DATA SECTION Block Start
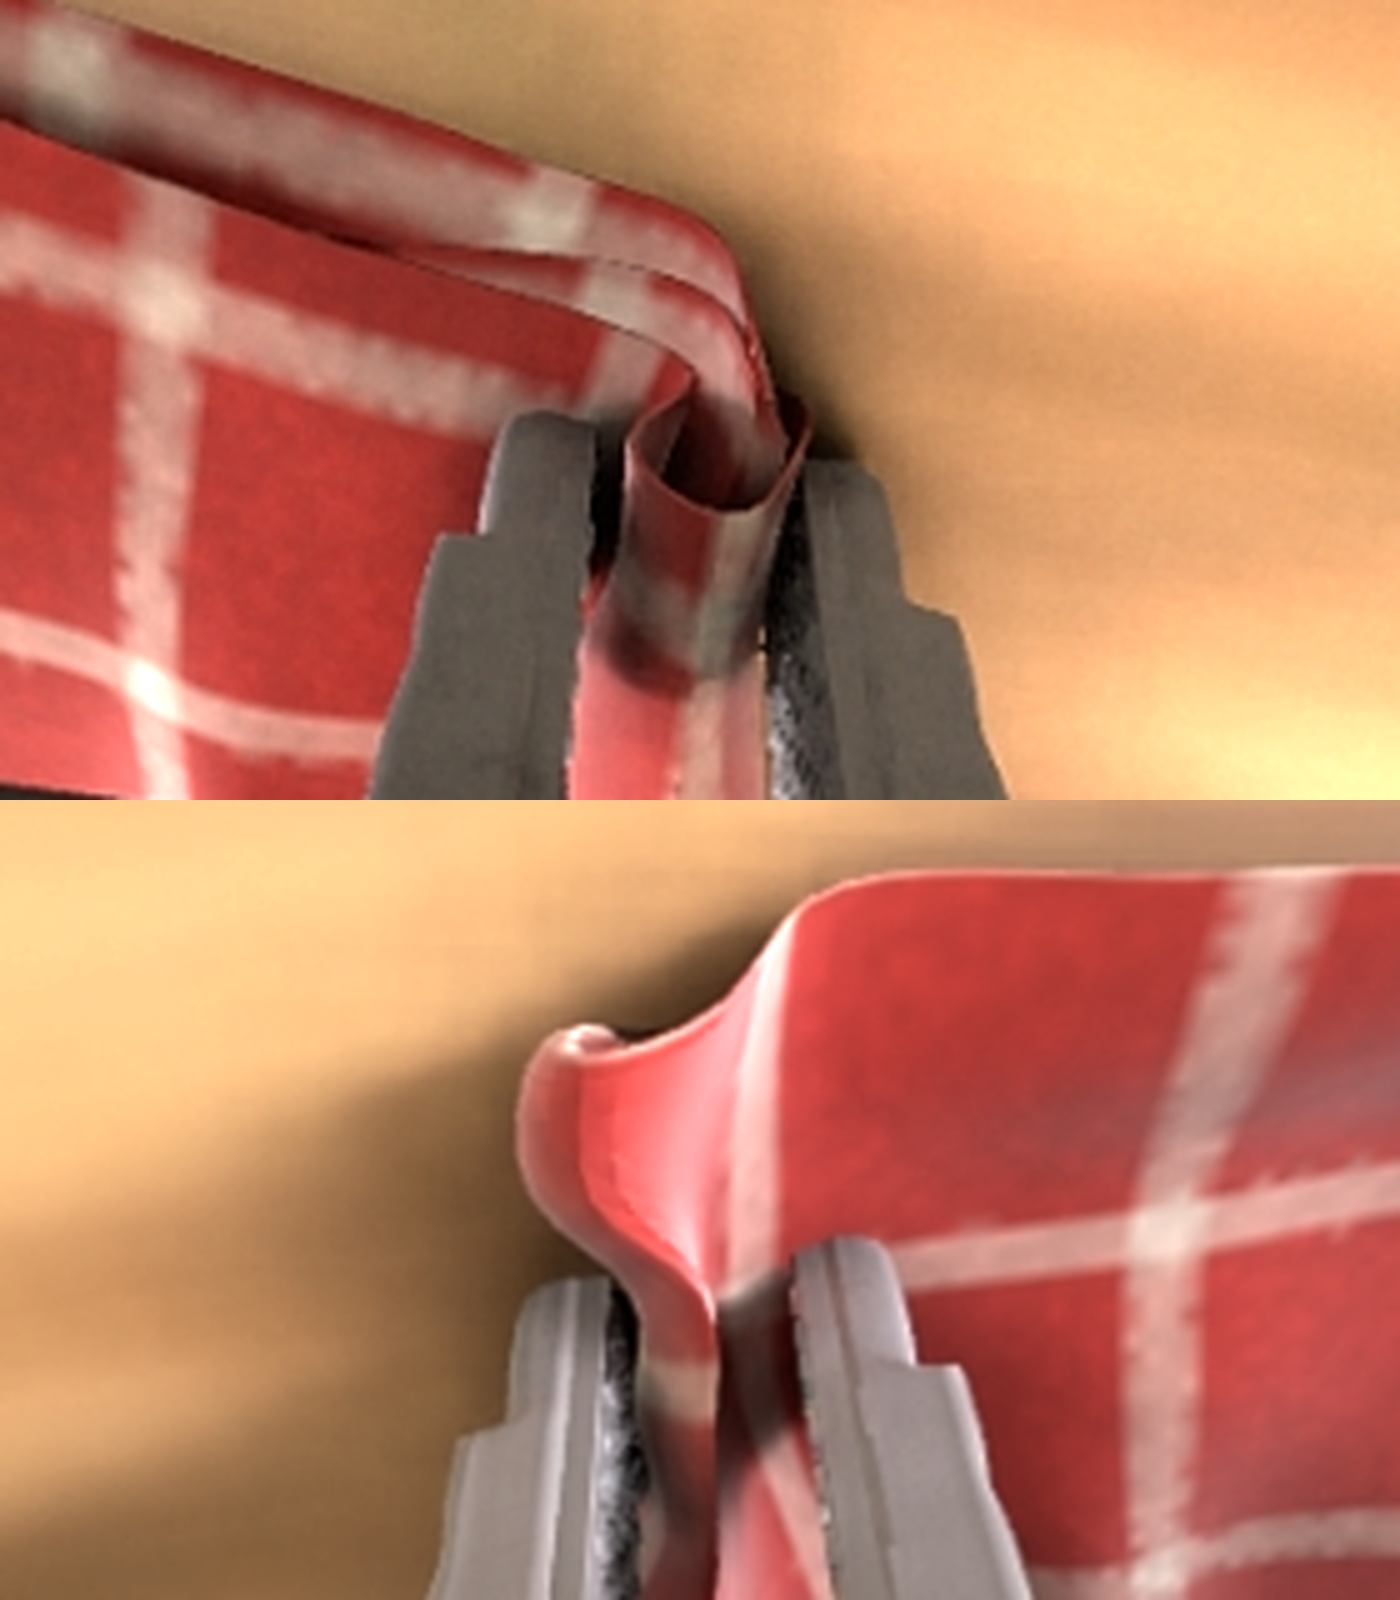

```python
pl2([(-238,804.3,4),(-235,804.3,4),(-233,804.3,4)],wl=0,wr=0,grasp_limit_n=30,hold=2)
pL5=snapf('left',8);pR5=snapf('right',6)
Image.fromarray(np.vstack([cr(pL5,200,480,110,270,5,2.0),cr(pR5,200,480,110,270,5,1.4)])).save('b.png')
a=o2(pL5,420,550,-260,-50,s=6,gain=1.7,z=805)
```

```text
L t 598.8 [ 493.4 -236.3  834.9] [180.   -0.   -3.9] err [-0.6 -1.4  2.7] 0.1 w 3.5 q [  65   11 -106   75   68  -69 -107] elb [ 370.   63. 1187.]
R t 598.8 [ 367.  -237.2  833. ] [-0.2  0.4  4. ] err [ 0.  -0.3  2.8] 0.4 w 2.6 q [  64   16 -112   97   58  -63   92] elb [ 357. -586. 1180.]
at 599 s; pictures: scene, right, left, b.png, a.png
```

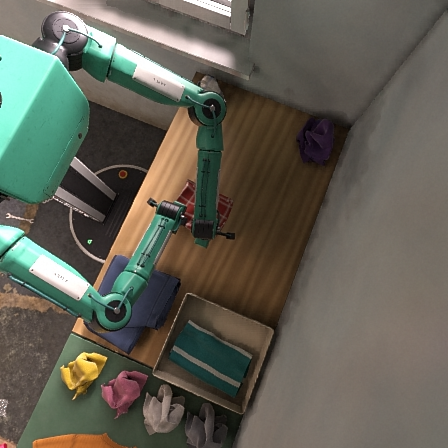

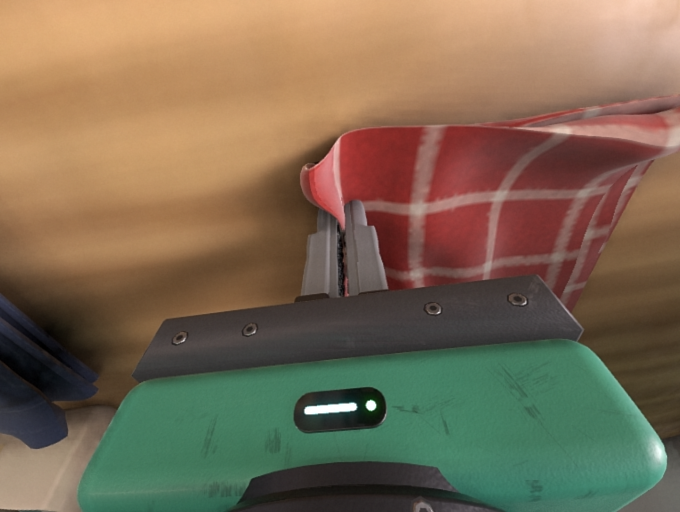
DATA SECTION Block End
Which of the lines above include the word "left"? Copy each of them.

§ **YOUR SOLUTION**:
pL5=snapf('left',8);pR5=snapf('right',6)
at 599 s; pictures: scene, right, left, b.png, a.png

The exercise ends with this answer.